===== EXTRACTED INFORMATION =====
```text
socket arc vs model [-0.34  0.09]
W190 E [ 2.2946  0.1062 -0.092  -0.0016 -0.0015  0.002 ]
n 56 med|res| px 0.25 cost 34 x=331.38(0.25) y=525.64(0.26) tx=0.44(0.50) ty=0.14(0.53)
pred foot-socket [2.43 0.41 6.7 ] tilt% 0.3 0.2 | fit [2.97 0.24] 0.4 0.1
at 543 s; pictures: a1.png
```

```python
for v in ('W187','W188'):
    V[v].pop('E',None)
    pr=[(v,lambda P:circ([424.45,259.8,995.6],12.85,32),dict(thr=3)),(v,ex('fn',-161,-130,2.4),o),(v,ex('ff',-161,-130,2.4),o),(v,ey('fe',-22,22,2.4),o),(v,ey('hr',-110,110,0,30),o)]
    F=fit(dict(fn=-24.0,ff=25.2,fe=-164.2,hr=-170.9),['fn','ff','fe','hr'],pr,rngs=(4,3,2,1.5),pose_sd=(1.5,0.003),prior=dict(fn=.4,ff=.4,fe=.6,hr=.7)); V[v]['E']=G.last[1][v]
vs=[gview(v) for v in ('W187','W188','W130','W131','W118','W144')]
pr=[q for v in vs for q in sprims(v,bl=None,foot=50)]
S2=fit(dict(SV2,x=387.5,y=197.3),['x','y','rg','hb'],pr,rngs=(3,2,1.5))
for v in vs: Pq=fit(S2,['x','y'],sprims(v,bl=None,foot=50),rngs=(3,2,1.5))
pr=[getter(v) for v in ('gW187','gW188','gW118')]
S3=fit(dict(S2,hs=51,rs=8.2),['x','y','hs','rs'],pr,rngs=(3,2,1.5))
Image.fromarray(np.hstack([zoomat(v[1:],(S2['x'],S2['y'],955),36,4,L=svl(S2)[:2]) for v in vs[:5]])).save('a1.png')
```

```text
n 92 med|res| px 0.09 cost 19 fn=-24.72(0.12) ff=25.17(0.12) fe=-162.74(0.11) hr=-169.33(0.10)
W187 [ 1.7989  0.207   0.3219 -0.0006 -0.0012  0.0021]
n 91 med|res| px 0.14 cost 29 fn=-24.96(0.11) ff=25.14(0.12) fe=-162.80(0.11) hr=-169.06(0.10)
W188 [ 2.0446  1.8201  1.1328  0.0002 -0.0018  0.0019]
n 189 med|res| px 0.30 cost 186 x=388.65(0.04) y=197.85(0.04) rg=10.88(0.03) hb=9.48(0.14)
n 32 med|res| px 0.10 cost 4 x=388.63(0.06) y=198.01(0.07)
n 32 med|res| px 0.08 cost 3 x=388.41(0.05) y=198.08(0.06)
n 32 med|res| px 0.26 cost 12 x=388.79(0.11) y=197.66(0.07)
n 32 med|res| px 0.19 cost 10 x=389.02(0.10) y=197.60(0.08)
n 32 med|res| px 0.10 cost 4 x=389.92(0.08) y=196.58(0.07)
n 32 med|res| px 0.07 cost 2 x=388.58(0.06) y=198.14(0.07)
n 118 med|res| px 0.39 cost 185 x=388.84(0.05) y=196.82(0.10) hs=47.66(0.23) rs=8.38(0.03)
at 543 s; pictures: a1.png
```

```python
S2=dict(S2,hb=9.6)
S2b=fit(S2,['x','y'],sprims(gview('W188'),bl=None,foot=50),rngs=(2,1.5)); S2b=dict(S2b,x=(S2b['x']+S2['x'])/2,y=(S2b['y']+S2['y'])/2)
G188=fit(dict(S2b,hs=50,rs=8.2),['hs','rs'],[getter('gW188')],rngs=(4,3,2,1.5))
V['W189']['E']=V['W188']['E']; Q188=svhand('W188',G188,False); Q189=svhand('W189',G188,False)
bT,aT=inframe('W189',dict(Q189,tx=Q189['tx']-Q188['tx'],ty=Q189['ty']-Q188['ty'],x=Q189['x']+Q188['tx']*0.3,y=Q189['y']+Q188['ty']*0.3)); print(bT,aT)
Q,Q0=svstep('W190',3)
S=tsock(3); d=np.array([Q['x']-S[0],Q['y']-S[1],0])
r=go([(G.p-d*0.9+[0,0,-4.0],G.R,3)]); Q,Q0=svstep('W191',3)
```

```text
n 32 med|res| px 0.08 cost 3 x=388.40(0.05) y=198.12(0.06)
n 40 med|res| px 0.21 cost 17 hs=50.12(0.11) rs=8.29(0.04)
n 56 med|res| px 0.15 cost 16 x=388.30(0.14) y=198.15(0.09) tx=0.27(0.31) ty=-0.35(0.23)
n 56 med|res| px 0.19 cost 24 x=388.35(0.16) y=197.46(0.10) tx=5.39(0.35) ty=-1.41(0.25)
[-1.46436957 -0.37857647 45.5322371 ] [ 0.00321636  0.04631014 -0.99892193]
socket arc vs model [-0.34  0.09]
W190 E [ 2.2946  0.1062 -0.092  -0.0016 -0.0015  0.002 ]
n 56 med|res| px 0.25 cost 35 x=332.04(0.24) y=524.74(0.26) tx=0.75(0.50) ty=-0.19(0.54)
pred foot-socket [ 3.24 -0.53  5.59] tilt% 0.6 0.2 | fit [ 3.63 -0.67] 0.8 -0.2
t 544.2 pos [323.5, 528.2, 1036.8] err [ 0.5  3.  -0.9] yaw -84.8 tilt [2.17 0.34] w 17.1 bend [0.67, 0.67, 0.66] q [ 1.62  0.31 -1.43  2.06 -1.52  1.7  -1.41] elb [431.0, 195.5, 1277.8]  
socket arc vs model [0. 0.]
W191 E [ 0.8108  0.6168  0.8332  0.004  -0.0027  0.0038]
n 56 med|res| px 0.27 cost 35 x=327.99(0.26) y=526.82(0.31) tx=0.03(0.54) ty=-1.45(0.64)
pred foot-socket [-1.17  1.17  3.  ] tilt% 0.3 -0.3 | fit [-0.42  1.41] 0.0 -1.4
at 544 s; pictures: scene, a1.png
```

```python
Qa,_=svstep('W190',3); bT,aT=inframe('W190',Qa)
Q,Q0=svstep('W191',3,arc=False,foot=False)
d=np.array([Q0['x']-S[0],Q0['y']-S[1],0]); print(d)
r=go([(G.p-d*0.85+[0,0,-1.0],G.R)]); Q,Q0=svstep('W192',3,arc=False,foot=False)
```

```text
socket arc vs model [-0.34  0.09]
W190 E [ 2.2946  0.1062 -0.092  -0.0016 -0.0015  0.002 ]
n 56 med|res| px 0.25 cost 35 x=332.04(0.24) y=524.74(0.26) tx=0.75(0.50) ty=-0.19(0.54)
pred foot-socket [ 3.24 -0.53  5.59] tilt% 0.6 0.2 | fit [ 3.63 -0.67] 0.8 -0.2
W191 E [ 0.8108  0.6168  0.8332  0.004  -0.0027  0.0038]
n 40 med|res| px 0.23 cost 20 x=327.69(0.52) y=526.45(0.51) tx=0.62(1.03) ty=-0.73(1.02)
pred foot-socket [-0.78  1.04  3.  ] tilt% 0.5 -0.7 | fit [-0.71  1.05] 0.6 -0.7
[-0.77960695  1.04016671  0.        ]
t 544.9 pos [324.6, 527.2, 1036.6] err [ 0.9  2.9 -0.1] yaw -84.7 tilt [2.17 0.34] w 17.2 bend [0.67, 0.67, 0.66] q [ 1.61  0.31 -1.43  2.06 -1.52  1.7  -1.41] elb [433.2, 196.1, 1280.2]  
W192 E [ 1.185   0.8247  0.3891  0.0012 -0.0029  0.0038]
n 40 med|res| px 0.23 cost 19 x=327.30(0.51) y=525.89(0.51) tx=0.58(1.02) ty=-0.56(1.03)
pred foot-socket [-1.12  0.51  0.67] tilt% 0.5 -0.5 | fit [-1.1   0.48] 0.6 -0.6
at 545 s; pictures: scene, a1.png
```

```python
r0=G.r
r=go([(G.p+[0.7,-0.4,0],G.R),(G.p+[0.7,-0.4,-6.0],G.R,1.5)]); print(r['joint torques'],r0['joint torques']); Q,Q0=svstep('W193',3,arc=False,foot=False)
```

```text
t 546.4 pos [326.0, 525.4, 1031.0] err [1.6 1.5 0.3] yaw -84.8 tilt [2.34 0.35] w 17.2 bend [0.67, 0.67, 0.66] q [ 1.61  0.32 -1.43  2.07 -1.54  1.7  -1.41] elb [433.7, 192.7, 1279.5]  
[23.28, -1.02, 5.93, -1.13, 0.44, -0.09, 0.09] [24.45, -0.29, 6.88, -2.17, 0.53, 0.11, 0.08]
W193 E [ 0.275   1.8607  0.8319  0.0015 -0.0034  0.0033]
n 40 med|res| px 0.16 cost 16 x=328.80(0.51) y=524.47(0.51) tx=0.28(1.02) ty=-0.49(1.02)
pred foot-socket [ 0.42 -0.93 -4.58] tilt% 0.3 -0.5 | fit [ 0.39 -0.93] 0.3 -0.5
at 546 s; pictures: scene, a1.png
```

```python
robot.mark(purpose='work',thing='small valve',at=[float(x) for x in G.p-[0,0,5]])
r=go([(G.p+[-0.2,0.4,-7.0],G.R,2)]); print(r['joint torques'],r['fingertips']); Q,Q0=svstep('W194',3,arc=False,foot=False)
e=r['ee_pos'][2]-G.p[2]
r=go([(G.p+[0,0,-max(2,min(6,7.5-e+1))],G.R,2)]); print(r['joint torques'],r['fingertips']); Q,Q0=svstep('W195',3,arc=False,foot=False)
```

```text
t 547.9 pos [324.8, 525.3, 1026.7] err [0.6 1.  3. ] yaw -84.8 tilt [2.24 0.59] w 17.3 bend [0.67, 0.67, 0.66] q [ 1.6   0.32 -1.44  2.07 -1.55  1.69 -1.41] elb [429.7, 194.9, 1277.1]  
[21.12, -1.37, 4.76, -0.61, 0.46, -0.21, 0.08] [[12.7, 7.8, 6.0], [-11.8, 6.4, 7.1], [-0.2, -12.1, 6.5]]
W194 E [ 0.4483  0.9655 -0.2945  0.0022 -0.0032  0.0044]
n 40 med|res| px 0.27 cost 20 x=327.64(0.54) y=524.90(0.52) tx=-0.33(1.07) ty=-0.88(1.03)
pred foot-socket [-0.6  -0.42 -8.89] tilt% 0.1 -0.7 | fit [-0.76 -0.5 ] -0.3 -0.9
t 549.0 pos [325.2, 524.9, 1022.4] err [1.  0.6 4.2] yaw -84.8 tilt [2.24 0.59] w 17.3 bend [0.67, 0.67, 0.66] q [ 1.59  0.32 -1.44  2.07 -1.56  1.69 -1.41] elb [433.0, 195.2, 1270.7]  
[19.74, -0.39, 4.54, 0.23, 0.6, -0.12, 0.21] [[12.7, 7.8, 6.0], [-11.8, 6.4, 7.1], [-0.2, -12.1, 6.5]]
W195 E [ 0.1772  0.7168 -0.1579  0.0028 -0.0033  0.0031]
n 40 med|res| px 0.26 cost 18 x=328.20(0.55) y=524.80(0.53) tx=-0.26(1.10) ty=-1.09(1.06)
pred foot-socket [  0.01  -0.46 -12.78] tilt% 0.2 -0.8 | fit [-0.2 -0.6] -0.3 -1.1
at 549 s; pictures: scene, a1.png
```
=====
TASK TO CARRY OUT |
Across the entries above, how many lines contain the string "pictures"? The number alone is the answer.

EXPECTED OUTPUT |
6